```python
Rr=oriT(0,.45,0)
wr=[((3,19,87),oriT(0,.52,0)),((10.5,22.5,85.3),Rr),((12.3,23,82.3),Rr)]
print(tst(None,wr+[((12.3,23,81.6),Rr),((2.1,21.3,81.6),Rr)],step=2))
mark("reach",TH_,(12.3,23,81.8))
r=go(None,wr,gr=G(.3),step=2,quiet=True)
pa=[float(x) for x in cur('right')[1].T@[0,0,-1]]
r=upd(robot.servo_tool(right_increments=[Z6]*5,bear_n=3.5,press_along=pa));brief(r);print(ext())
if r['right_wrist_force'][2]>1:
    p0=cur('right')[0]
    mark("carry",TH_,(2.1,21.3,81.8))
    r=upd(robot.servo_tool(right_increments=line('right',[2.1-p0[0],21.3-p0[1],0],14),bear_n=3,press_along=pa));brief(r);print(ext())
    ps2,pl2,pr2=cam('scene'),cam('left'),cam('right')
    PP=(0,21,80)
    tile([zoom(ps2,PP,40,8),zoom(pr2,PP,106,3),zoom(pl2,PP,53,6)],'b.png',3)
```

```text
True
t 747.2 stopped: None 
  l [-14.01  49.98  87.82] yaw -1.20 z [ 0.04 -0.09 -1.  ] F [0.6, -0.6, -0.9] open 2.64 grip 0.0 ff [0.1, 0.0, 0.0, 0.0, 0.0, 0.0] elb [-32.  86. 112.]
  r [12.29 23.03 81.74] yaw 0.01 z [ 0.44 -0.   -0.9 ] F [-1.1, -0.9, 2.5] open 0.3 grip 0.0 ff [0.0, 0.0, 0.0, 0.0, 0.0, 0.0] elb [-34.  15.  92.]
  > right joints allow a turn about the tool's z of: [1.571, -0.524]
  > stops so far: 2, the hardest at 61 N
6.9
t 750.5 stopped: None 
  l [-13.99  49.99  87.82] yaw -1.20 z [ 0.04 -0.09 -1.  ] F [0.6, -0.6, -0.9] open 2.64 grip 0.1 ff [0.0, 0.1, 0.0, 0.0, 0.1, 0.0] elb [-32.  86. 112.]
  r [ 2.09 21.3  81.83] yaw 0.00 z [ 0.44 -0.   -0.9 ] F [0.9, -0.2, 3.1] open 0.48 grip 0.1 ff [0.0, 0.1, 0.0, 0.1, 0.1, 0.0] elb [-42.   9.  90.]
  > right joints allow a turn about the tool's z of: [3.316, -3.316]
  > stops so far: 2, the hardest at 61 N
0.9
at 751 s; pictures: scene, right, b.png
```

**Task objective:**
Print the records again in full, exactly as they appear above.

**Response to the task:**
```python
Rr=oriT(0,.45,0)
wr=[((3,19,87),oriT(0,.52,0)),((10.5,22.5,85.3),Rr),((12.3,23,82.3),Rr)]
print(tst(None,wr+[((12.3,23,81.6),Rr),((2.1,21.3,81.6),Rr)],step=2))
mark("reach",TH_,(12.3,23,81.8))
r=go(None,wr,gr=G(.3),step=2,quiet=True)
pa=[float(x) for x in cur('right')[1].T@[0,0,-1]]
r=upd(robot.servo_tool(right_increments=[Z6]*5,bear_n=3.5,press_along=pa));brief(r);print(ext())
if r['right_wrist_force'][2]>1:
    p0=cur('right')[0]
    mark("carry",TH_,(2.1,21.3,81.8))
    r=upd(robot.servo_tool(right_increments=line('right',[2.1-p0[0],21.3-p0[1],0],14),bear_n=3,press_along=pa));brief(r);print(ext())
    ps2,pl2,pr2=cam('scene'),cam('left'),cam('right')
    PP=(0,21,80)
    tile([zoom(ps2,PP,40,8),zoom(pr2,PP,106,3),zoom(pl2,PP,53,6)],'b.png',3)
```

```text
True
t 747.2 stopped: None 
  l [-14.01  49.98  87.82] yaw -1.20 z [ 0.04 -0.09 -1.  ] F [0.6, -0.6, -0.9] open 2.64 grip 0.0 ff [0.1, 0.0, 0.0, 0.0, 0.0, 0.0] elb [-32.  86. 112.]
  r [12.29 23.03 81.74] yaw 0.01 z [ 0.44 -0.   -0.9 ] F [-1.1, -0.9, 2.5] open 0.3 grip 0.0 ff [0.0, 0.0, 0.0, 0.0, 0.0, 0.0] elb [-34.  15.  92.]
  > right joints allow a turn about the tool's z of: [1.571, -0.524]
  > stops so far: 2, the hardest at 61 N
6.9
t 750.5 stopped: None 
  l [-13.99  49.99  87.82] yaw -1.20 z [ 0.04 -0.09 -1.  ] F [0.6, -0.6, -0.9] open 2.64 grip 0.1 ff [0.0, 0.1, 0.0, 0.0, 0.1, 0.0] elb [-32.  86. 112.]
  r [ 2.09 21.3  81.83] yaw 0.00 z [ 0.44 -0.   -0.9 ] F [0.9, -0.2, 3.1] open 0.48 grip 0.1 ff [0.0, 0.1, 0.0, 0.1, 0.1, 0.0] elb [-42.   9.  90.]
  > right joints allow a turn about the tool's z of: [3.316, -3.316]
  > stops so far: 2, the hardest at 61 N
0.9
at 751 s; pictures: scene, right, b.png
```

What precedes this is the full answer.